Los autores calculan primero el valor añadido de una manera estándar; es decir, hacen una regresión del resultado de los chicos en los exámenes condicional a las notas de exámenes anteriores y a algunas características del chico y de otros estudiantes de su clase (por ejemplo, para el alumno se usan raza, sexo, edad, expulsiones y ausencias pasadas, si son repetidores, alumnos de educación especial o saben poco inglés). La diferencia entre el valor predicho por los observables y el valor real es una mezcla del impacto del profesor o la escuela más otros componentes aleatorios. Pero la media de estos errores en todas las clases que enseña un profesor a lo largo de los años puede ser una buena medida de su valor añadido, bajo ciertos supuestos que es lo que se quiere probar; por ejemplo, que los chicos sean asignados a los profesores y escuelas de manera aleatoria. Si cuando un chico es malo es asignado de manera sistemática a un determinado profesor, el valor añadido de este profesor no se podría estimar con este procedimiento.
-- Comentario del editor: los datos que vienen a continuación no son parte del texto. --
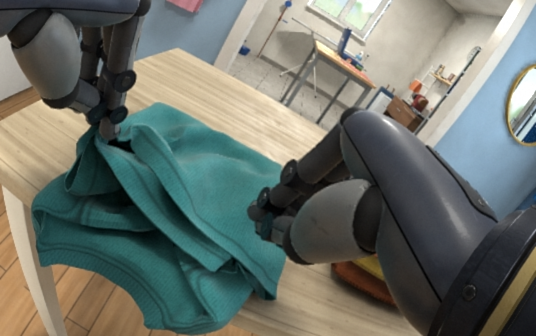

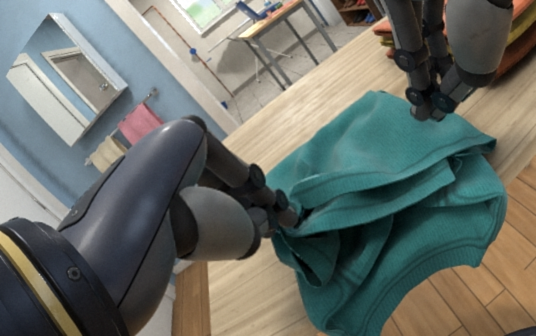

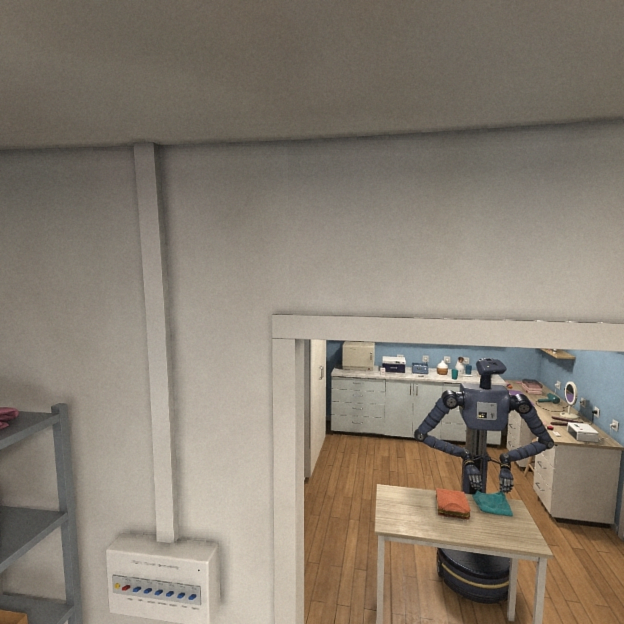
Sería como pensar que un médico es malo solamente sobre la base de cuántos enfermos mueren bajo su cuidado; en un mundo perfecto los enfermos más difíciles acabarían con los mejores médicos, y esto podría disparar sus estadísticas de mortalidad a pesar de su calidad.
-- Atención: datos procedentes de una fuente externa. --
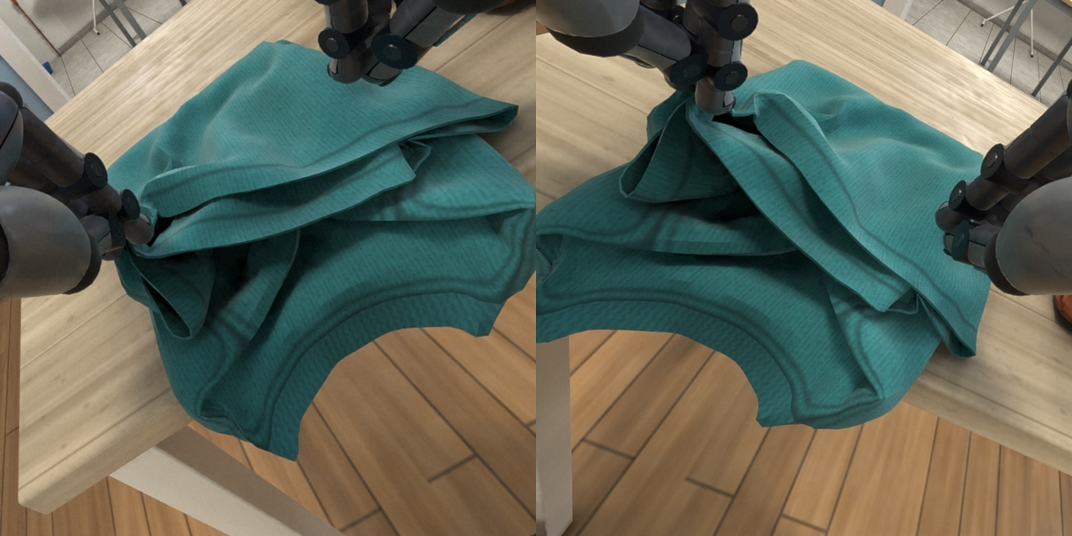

Una primera prueba de la validez de la medida de valor añadido es utilizar otras variables observables que los investigadores obtienen en su nuevo estudio (la renta de los padres o sus ahorros) y no suelen estar presentes en otros y verificar si esto tiene algún efecto. El resultado se puede ver en la figura 1. Mientras que la primera figura del panel muestra que el valor añadido tiene poder predictivo en el resultado escolar, las siguientes figuras muestran que añadir datos sobre la renta de los padres o resultados del estudiante de años previos al anterior tienen un poder predictivo adicional prácticamente indistinguible de cero. Esto no quiere decir que la renta de los padres no importe, es simplemente que ya está incorporada en el resultado del estudiante en el año anterior y otras variables de la regresión original.
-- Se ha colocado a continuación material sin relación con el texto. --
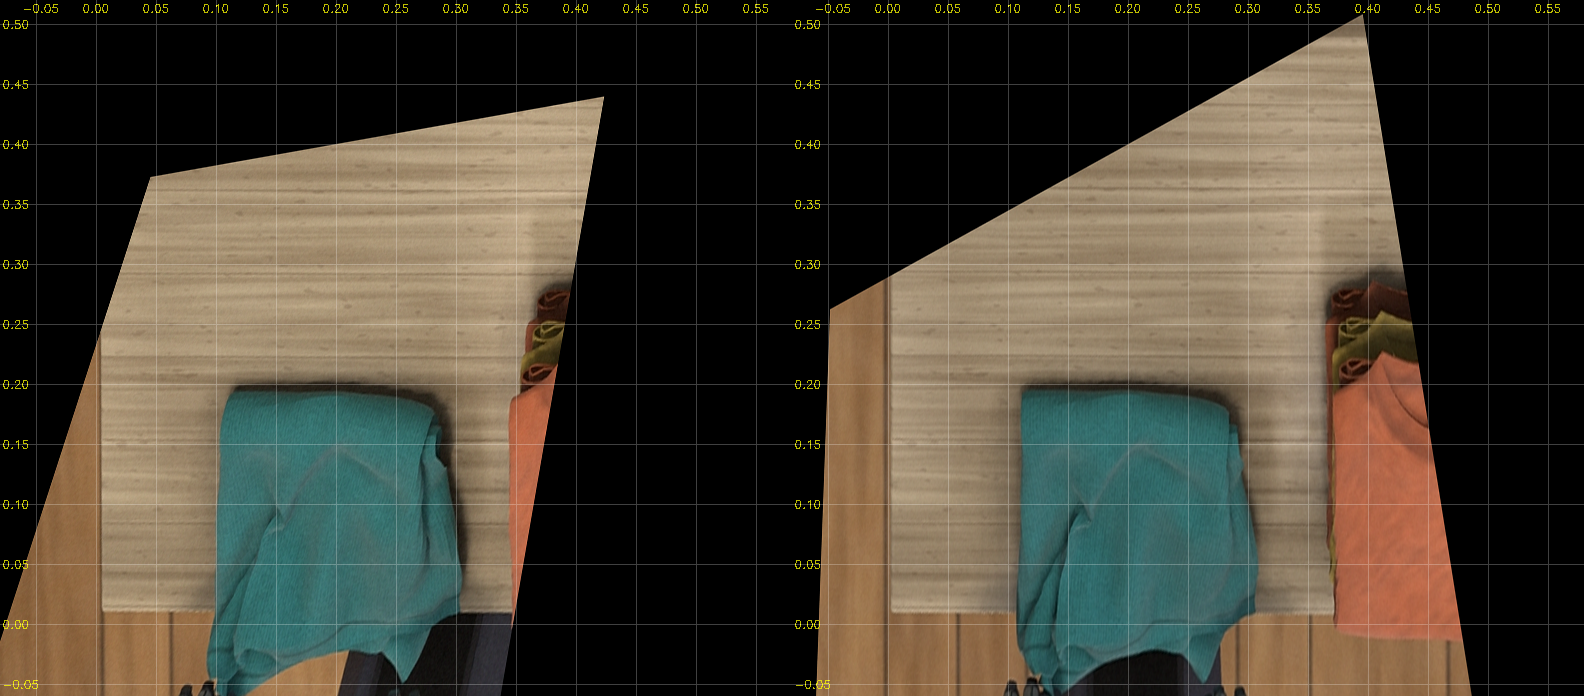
Por si esto no basta, porque tal vez las variables inobservables para estos investigadores son un problema, el estudio explota las entradas y salidas de profesores de las escuelas. Si estas entradas y salidas individuales no están relacionadas con cambios inobservables de características de los alumnos, nos pueden dar una idea del impacto de los profesores que entran y salen. Los cuatro paneles de la figura 2 nos muestran los efectos de entradas y salidas (respectivamente a izquierda y derecha) de profesores de alto y bajo (respectivamente en parte superior e inferior) valor añadido. La línea de puntos representa el rendimiento en el año anterior al movimiento y la línea sin puntos el año del cambio. Claramente los profes de alto valor añadido te hacen mejorar al entrar y empeorar al salir. Y lo opuesto pasa con los de bajo valor añadido.

La primera conclusión del estudio es que nos podemos fiar bastante de las medidas estándar del valor añadido. Para ser más precisos, el valor añadido tiene un poder predictivo y causal sobre las notas de los alumnos en exámenes estándar. La segunda pregunta: ¿predicen algo los exámenes estándar? la contestaré la semana que viene.